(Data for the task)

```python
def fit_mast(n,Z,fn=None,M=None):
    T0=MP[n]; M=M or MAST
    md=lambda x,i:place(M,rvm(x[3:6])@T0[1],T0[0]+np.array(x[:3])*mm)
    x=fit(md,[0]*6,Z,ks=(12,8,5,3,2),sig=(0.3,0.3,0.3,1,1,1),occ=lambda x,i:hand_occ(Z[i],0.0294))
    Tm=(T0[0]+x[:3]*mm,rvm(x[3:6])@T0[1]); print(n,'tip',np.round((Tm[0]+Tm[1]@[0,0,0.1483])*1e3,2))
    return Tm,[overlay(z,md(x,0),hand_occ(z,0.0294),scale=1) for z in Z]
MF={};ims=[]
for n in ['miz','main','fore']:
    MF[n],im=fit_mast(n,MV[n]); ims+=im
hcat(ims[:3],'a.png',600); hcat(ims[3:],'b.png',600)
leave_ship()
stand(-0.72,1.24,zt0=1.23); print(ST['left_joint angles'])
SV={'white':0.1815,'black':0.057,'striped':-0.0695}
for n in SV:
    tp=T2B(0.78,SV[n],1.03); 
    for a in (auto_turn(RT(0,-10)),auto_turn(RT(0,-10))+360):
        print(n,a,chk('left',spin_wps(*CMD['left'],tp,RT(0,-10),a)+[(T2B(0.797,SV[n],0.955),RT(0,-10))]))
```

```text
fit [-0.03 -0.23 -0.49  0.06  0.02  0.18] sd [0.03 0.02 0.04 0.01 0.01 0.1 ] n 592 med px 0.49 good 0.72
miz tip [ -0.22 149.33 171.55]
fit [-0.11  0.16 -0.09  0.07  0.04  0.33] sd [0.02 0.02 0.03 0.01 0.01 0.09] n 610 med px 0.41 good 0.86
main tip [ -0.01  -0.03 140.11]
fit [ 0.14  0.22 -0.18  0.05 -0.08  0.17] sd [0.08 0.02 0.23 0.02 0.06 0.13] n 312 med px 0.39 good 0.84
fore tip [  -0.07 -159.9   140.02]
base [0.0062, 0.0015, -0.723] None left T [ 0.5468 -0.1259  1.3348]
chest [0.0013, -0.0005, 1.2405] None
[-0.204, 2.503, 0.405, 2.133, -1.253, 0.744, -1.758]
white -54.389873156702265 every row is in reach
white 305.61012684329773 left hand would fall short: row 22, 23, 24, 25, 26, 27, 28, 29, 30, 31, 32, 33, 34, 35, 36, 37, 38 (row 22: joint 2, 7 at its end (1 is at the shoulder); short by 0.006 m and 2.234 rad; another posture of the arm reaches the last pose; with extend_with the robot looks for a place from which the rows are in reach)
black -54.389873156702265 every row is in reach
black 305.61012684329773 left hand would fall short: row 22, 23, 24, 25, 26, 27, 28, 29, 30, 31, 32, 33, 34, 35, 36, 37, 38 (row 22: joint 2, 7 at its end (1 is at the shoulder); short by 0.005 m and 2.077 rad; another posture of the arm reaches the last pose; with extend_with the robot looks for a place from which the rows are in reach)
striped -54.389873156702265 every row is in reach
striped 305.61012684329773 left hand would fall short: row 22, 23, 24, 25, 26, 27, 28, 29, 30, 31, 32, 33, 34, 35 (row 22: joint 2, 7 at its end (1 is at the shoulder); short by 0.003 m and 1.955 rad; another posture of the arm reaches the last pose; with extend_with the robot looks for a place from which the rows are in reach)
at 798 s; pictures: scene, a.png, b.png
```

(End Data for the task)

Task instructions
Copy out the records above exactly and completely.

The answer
```python
def fit_mast(n,Z,fn=None,M=None):
    T0=MP[n]; M=M or MAST
    md=lambda x,i:place(M,rvm(x[3:6])@T0[1],T0[0]+np.array(x[:3])*mm)
    x=fit(md,[0]*6,Z,ks=(12,8,5,3,2),sig=(0.3,0.3,0.3,1,1,1),occ=lambda x,i:hand_occ(Z[i],0.0294))
    Tm=(T0[0]+x[:3]*mm,rvm(x[3:6])@T0[1]); print(n,'tip',np.round((Tm[0]+Tm[1]@[0,0,0.1483])*1e3,2))
    return Tm,[overlay(z,md(x,0),hand_occ(z,0.0294),scale=1) for z in Z]
MF={};ims=[]
for n in ['miz','main','fore']:
    MF[n],im=fit_mast(n,MV[n]); ims+=im
hcat(ims[:3],'a.png',600); hcat(ims[3:],'b.png',600)
leave_ship()
stand(-0.72,1.24,zt0=1.23); print(ST['left_joint angles'])
SV={'white':0.1815,'black':0.057,'striped':-0.0695}
for n in SV:
    tp=T2B(0.78,SV[n],1.03); 
    for a in (auto_turn(RT(0,-10)),auto_turn(RT(0,-10))+360):
        print(n,a,chk('left',spin_wps(*CMD['left'],tp,RT(0,-10),a)+[(T2B(0.797,SV[n],0.955),RT(0,-10))]))
```

```text
fit [-0.03 -0.23 -0.49  0.06  0.02  0.18] sd [0.03 0.02 0.04 0.01 0.01 0.1 ] n 592 med px 0.49 good 0.72
miz tip [ -0.22 149.33 171.55]
fit [-0.11  0.16 -0.09  0.07  0.04  0.33] sd [0.02 0.02 0.03 0.01 0.01 0.09] n 610 med px 0.41 good 0.86
main tip [ -0.01  -0.03 140.11]
fit [ 0.14  0.22 -0.18  0.05 -0.08  0.17] sd [0.08 0.02 0.23 0.02 0.06 0.13] n 312 med px 0.39 good 0.84
fore tip [  -0.07 -159.9   140.02]
base [0.0062, 0.0015, -0.723] None left T [ 0.5468 -0.1259  1.3348]
chest [0.0013, -0.0005, 1.2405] None
[-0.204, 2.503, 0.405, 2.133, -1.253, 0.744, -1.758]
white -54.389873156702265 every row is in reach
white 305.61012684329773 left hand would fall short: row 22, 23, 24, 25, 26, 27, 28, 29, 30, 31, 32, 33, 34, 35, 36, 37, 38 (row 22: joint 2, 7 at its end (1 is at the shoulder); short by 0.006 m and 2.234 rad; another posture of the arm reaches the last pose; with extend_with the robot looks for a place from which the rows are in reach)
black -54.389873156702265 every row is in reach
black 305.61012684329773 left hand would fall short: row 22, 23, 24, 25, 26, 27, 28, 29, 30, 31, 32, 33, 34, 35, 36, 37, 38 (row 22: joint 2, 7 at its end (1 is at the shoulder); short by 0.005 m and 2.077 rad; another posture of the arm reaches the last pose; with extend_with the robot looks for a place from which the rows are in reach)
striped -54.389873156702265 every row is in reach
striped 305.61012684329773 left hand would fall short: row 22, 23, 24, 25, 26, 27, 28, 29, 30, 31, 32, 33, 34, 35 (row 22: joint 2, 7 at its end (1 is at the shoulder); short by 0.003 m and 1.955 rad; another posture of the arm reaches the last pose; with extend_with the robot looks for a place from which the rows are in reach)
at 798 s; pictures: scene, a.png, b.png
```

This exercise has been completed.